Modular scales are great, but type has a tendency to get a little too big on smaller screens. What responsive-modular-scale allows you to do is quickly create multiple scales for different screen sizes. By changing the intervals used, but not the base sizes, we can compress the scale for smaller screens and expand it out for bigger screens.

For example, a default scale could use a 1.333:1 ratio (a perfect fourth), and on screens 768px (everyone's favorite breakpoint) and up, the scale changes to use a 1.5:1 ratio (a perfect fifth) instead. Our base value stays the same, but the gaps between values in the scale widen, increasing the size of the type to a more appropriate size.
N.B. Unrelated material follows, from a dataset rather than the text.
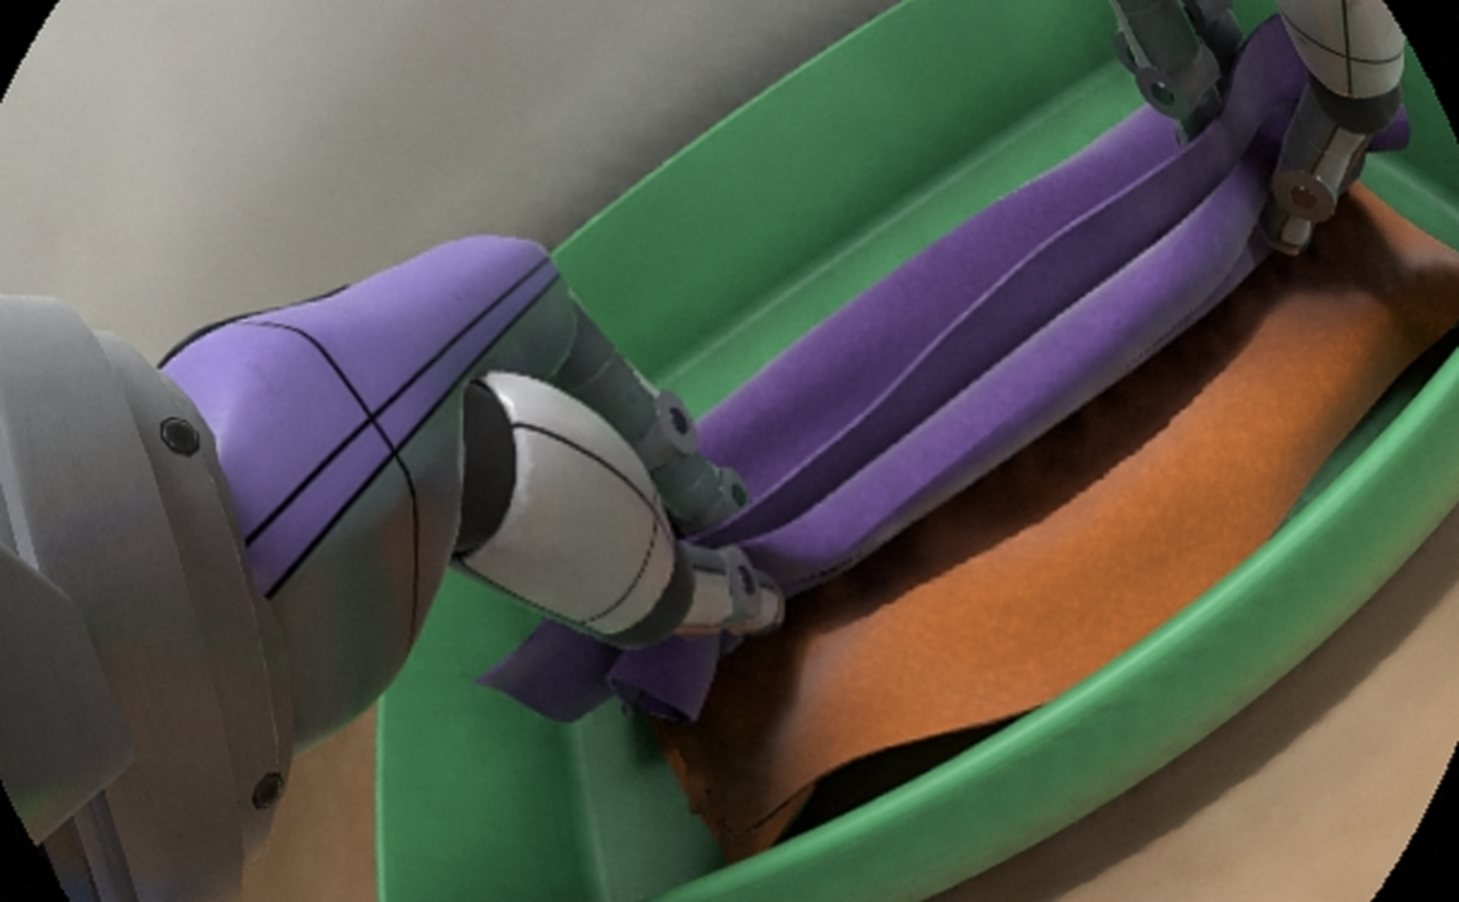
Is this the best approach to responsive typography? Maybe, maybe not. I'm not an expert in type by any stretch of the imagination. I've looked around at various responsive type solutions and I haven't seen anything quite like this, so I'm giving it a try.

Get it

Responsive Modular Scale is a Compass extension. Just install the gem...

$ gem install responsive-modular-scale

...add it to your project's config file...

require 'modular-scale'
require 'responsive-modular-scale'

...and import it into your stylesheet.

@import 'modular-scale';
@import 'responsive-modular-scale';

Use it

Setting the scales

To set up your scales, you'll need a base pixel value and any number of breakpoint/ratio pairs. The generated CSS uses mobile-first breakpoints: by passing in a ratio without a pixel value, it's assumed to be for the smallest screens, and any ratios passed in with pixel values will generate min-width media queries.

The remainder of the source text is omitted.